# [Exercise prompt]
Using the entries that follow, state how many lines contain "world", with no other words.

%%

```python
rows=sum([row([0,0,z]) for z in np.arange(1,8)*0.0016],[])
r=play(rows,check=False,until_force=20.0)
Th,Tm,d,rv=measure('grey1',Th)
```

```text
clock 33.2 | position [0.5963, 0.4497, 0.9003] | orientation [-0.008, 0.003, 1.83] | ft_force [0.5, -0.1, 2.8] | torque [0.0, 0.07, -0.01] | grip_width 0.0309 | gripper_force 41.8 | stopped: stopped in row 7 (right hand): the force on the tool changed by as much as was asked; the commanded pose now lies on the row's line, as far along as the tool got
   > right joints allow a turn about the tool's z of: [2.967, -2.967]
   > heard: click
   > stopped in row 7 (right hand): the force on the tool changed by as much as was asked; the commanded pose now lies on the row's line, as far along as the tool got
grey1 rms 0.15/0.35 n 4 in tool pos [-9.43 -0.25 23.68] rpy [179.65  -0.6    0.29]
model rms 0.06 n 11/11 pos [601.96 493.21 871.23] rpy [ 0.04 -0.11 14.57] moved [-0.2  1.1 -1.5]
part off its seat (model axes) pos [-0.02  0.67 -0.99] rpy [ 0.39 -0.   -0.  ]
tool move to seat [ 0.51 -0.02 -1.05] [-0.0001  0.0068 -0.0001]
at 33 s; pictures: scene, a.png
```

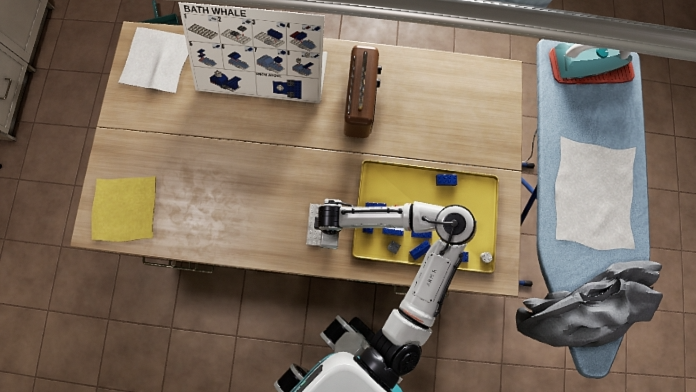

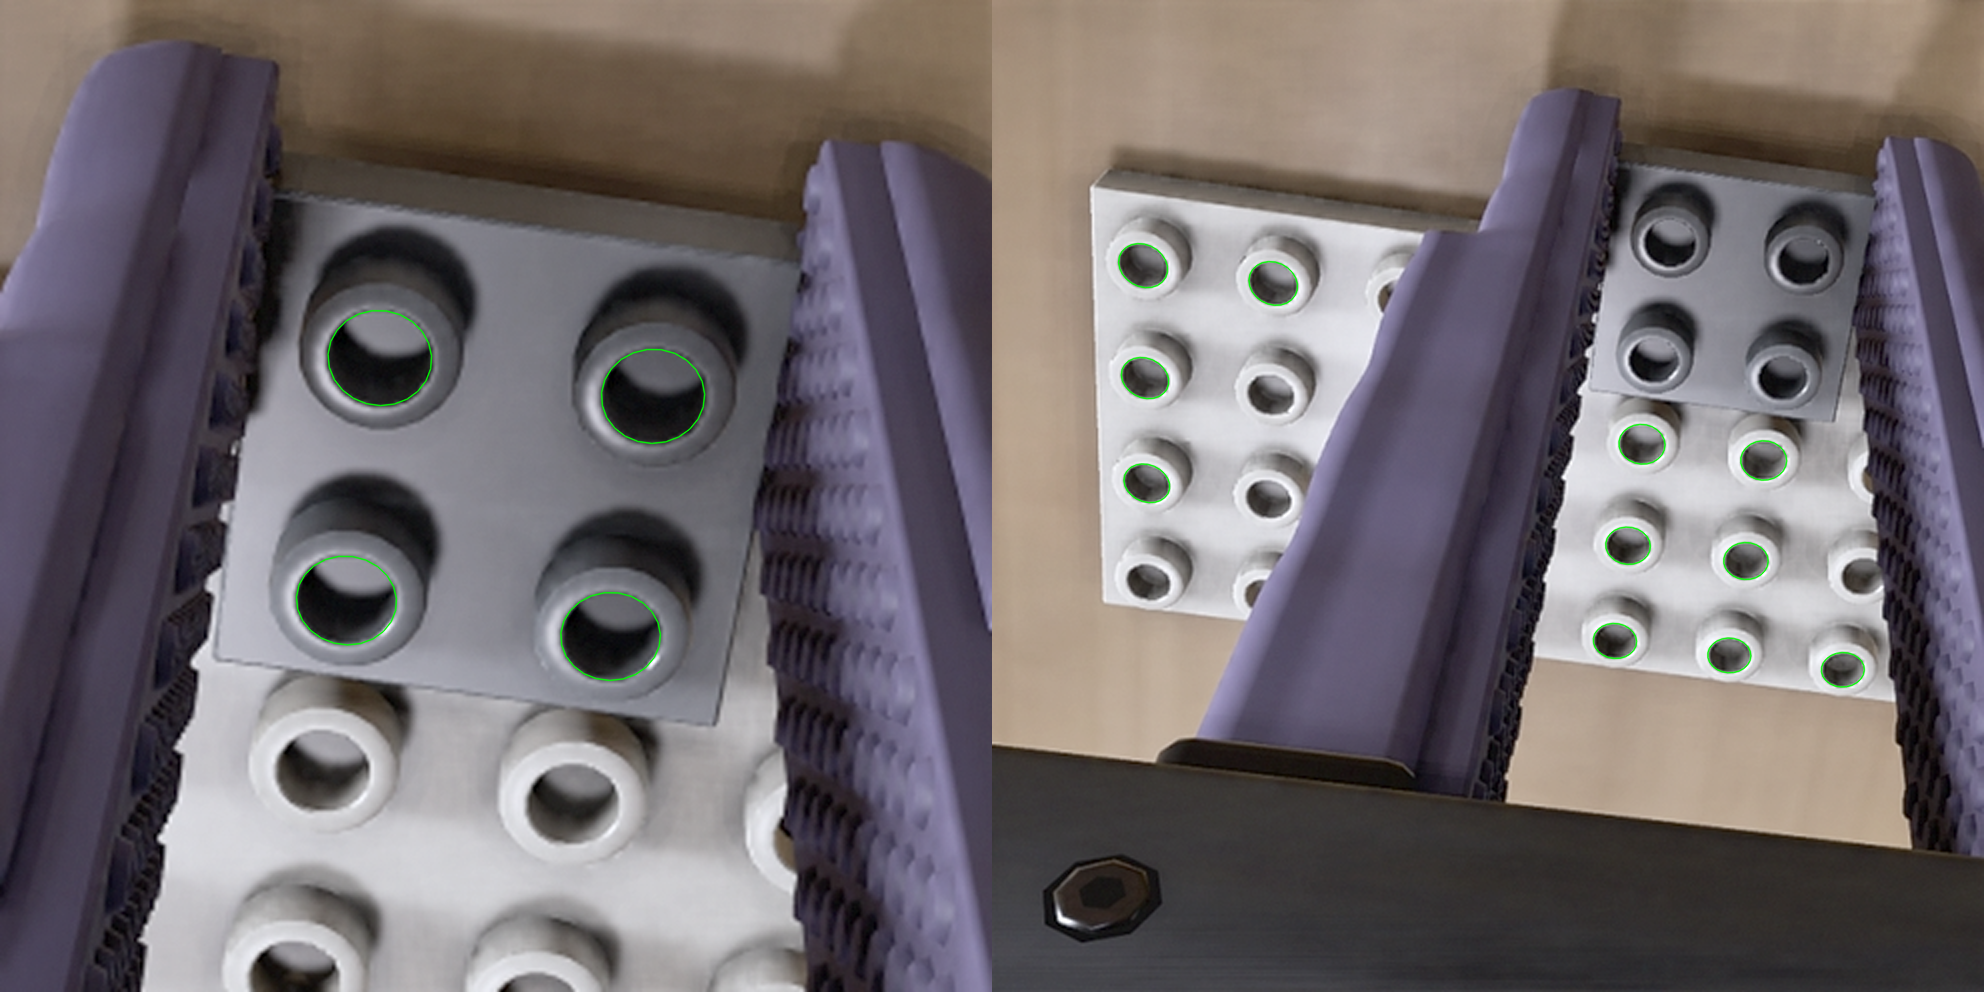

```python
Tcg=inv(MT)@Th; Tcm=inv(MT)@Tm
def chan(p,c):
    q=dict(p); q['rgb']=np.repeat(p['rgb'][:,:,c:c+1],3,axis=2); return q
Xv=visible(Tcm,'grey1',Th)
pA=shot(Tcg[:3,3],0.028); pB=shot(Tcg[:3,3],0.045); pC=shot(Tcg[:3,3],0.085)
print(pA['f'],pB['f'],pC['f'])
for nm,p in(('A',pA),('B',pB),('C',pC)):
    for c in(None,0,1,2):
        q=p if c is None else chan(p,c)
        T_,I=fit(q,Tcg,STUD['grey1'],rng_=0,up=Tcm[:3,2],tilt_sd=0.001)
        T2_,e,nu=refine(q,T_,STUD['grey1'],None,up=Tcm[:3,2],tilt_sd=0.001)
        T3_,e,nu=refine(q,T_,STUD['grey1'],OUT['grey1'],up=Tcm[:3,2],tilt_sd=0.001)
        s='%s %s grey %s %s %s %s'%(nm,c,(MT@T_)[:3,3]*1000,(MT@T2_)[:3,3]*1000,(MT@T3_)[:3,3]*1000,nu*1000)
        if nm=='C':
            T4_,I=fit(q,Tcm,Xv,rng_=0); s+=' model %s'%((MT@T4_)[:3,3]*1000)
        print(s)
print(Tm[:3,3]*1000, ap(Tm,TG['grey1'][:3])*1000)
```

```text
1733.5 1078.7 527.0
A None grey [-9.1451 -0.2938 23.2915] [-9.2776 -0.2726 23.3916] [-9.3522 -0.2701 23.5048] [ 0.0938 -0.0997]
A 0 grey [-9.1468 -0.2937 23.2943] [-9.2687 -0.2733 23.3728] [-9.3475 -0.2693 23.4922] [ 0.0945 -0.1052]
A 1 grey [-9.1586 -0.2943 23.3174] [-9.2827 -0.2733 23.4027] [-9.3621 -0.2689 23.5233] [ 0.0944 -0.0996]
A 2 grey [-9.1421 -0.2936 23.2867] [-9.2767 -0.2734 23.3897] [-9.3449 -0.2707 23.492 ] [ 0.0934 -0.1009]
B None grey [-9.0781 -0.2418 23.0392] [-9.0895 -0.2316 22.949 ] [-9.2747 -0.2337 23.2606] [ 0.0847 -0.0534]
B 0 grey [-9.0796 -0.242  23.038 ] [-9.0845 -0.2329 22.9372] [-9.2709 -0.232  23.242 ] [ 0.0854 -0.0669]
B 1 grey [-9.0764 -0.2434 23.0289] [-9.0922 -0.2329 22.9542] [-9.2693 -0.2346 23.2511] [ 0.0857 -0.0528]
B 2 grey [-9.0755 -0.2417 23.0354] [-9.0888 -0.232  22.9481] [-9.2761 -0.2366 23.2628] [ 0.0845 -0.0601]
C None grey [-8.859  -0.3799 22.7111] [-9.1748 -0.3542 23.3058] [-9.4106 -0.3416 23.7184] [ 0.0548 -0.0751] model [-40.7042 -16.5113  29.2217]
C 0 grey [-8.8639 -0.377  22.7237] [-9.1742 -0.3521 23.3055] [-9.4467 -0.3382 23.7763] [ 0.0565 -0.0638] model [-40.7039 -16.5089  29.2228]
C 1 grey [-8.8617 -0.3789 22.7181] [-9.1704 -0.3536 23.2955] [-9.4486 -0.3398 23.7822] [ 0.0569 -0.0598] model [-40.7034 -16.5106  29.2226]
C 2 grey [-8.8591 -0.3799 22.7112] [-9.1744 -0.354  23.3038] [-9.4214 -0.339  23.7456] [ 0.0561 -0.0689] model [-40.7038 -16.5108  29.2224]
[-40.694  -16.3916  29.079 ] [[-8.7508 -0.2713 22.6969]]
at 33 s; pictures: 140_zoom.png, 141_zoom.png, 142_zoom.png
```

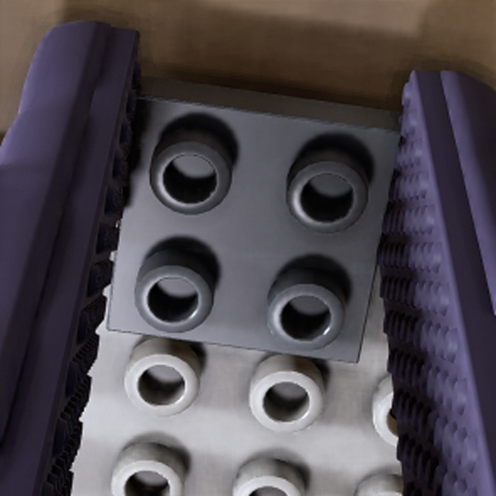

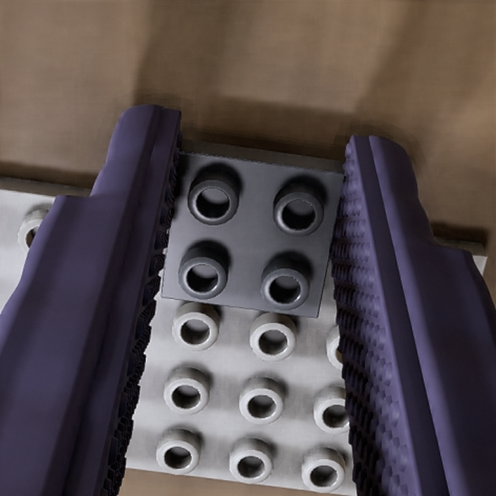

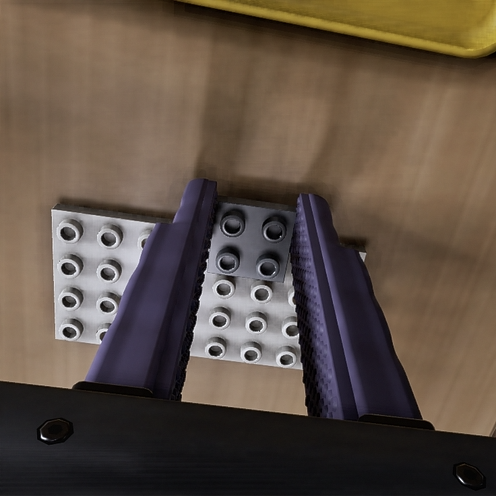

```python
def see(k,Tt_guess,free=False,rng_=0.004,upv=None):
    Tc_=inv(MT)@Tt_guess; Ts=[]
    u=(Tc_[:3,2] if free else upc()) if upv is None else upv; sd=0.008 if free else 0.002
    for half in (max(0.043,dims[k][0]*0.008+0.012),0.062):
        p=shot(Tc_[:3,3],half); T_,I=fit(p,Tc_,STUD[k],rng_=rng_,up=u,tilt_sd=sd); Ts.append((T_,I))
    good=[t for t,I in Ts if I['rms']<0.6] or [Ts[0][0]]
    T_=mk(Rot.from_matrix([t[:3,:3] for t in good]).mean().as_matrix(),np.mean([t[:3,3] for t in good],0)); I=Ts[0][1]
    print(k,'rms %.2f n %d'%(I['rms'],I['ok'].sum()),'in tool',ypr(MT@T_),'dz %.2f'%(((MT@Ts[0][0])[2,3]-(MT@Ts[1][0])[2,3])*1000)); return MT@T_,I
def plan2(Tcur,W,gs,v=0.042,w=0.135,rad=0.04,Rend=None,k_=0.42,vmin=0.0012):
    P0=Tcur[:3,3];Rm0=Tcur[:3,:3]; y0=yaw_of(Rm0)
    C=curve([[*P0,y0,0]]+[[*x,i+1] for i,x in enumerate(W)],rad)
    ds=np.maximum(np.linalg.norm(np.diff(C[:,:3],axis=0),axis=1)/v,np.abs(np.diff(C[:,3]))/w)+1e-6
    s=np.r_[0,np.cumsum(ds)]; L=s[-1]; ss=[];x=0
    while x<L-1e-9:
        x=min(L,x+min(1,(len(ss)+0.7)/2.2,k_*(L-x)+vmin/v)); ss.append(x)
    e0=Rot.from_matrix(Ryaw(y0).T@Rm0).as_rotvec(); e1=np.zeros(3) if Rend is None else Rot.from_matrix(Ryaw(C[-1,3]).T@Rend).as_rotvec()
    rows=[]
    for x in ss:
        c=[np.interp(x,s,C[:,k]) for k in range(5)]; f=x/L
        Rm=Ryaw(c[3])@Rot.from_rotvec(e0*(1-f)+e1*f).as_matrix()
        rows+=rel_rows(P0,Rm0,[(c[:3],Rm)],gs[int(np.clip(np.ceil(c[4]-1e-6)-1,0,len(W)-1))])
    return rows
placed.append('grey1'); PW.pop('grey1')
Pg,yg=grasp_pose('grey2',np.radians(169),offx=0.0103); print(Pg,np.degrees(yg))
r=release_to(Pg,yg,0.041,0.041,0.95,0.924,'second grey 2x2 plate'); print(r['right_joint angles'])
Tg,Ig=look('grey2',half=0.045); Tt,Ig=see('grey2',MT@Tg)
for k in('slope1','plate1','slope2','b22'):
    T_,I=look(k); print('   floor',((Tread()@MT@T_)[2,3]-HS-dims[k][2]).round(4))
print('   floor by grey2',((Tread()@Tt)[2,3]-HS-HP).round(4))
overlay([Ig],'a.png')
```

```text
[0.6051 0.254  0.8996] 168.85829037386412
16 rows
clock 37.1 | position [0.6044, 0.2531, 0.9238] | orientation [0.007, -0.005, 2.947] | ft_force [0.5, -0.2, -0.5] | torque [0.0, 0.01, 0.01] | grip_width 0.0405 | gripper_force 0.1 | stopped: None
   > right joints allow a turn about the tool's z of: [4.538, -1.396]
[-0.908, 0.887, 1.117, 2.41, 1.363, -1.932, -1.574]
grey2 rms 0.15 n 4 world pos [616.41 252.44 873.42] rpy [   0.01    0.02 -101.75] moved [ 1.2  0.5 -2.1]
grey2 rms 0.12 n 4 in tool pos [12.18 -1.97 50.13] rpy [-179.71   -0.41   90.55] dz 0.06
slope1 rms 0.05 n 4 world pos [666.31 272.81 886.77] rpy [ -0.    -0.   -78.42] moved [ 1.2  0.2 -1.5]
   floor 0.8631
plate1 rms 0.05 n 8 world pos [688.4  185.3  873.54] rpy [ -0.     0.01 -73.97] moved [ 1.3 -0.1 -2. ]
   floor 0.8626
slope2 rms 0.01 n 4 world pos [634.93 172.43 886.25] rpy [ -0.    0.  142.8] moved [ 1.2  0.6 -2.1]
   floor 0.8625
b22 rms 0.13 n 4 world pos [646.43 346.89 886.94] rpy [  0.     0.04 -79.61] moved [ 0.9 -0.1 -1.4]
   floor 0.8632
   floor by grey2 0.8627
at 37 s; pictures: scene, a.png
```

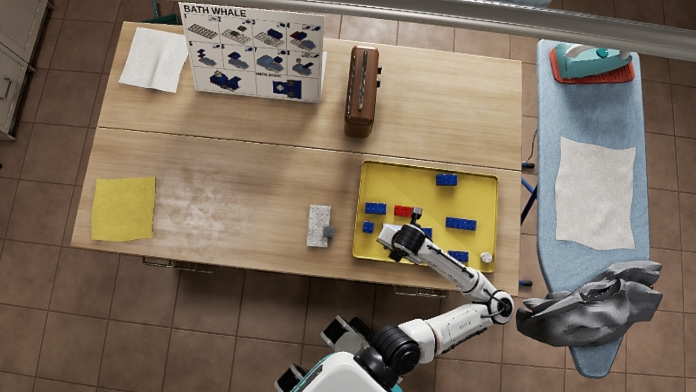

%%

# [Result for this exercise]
5